(Panginten)
Ieu Anu Langkung Sae
“(Mungkin)
Ini Yang Terbaik”
Karena
aku tahu, kaulah yang membuatnya menjadi lebih indah…
Suara
deru mesin
bus yang melaju membelah jalan mulai mengusik tidurku. Perlahan ku buka kedua
mataku. Beberapa kali aku mengerjap menyesuaikan sinar matahari yang terpantul
dari jendela bis.
Dan
kini roda–roda bus itu masih tetap berputar membawa kami–rombongan study tour- kembali ke kota kami,
Cirebon. Setelah kedua mataku terbiasa dengan sinar mentari, Aku mulai berdiri
meregangkan badanku yang begitu kaku. Bukan hal mudah apalagi enak tidur di
kursi bus yang begitu sempit. Aku harus tetap terduduk meskipun aku sudah
tenggelam dalam mimpiku.
“Gusti ieu awak ni pegel pisan sih (Tuhan ini
badan pegel banget),”
keluhku dalam hati.
Setelah
dirasa cukup peregangan yang ku lakukan, Aku kembali duduk. Aku menoleh kursi
disebelahku. Aku meminta pada sahabat ku –Peliana Scania—untuk bertukar tempat denganku.

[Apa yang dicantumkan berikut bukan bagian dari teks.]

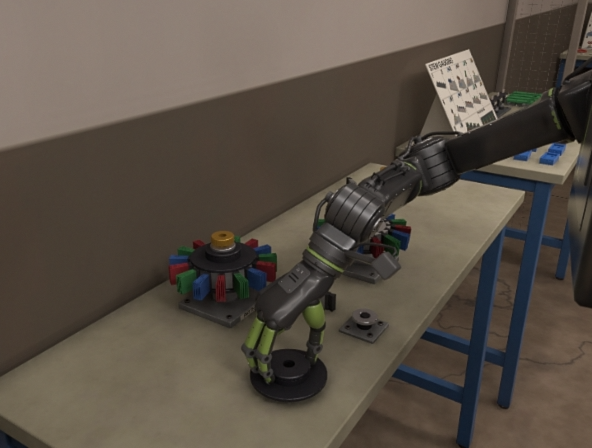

Entah kenapa aku ingin menikmati setiap jalan yang aku lalui. Sambil menopang
wajah dengan tangan kananku pada pinggiran jendela, aku menatap setiap
kendaraan yang melaju. Jalan dalam tol Kanci.
Semakin
bus melaju dengan cepat, semakin cepat pula debaran jantungku. Beberapa saat
lagi aku akan bertemu dengannya. Kekasihku. Laki – laki yang berhasil membuat
hari – hariku
lebih berwarna selama 6tahun ini. Membayangkan pertemuan seperti apa yang akan
terjadi. Akankah aku yang menghampirinya saat aku melihatnya? Atau menunggunya
yang menghampiriku?
Membayangkannya
membuatku bergidik ngeri. Teringat adegan FTV yang biasa aku lihat.
“Fy,
ayok siap–siap udah mau sampe nih.”
Suara Ana membuyarkan
lamunan ku.
Aku
hanya mengangguk perlahan. Mulai
mengemasi beberapa barang yang tergeletak di samping tubuhku dan memasukannya
ke tas bahu.
Drttt…
Drtt…
Sebuah getar yang berasal dari ponsel yang berada di saku
celana jins, membuatku menghentikan kegiatanku memasukkan powerbank—yang kudapati berada diselipan kursi. Aku mengambil Handphone touchscreen dan membuka
pesan yang masuk.
Hey
sayang sudah sampe dimana? Aku hari ini ada kerjaan di kantor, aku jemput kamu besok pagi ya J sekalian jalan. kamu istirahat aja dulu di
kosan :*
Aku
tersenyum membaca
isi pesan darinya. Perhatian
kecil seperti inilah yang selalu menemaniku setiap waktu. Perhatian yang
membuatku semakin jatuh ke dalam pelukan hatinya dan juga perasaan cinta yang
setiap saat selalu tumbuh kembang menjadikan akarnya semakin kuat juga dalam dan
semakin terpatri di dalam
hatiku. Laki-laki ini selalu berhasil membuatku jatuh cinta setiap harinya.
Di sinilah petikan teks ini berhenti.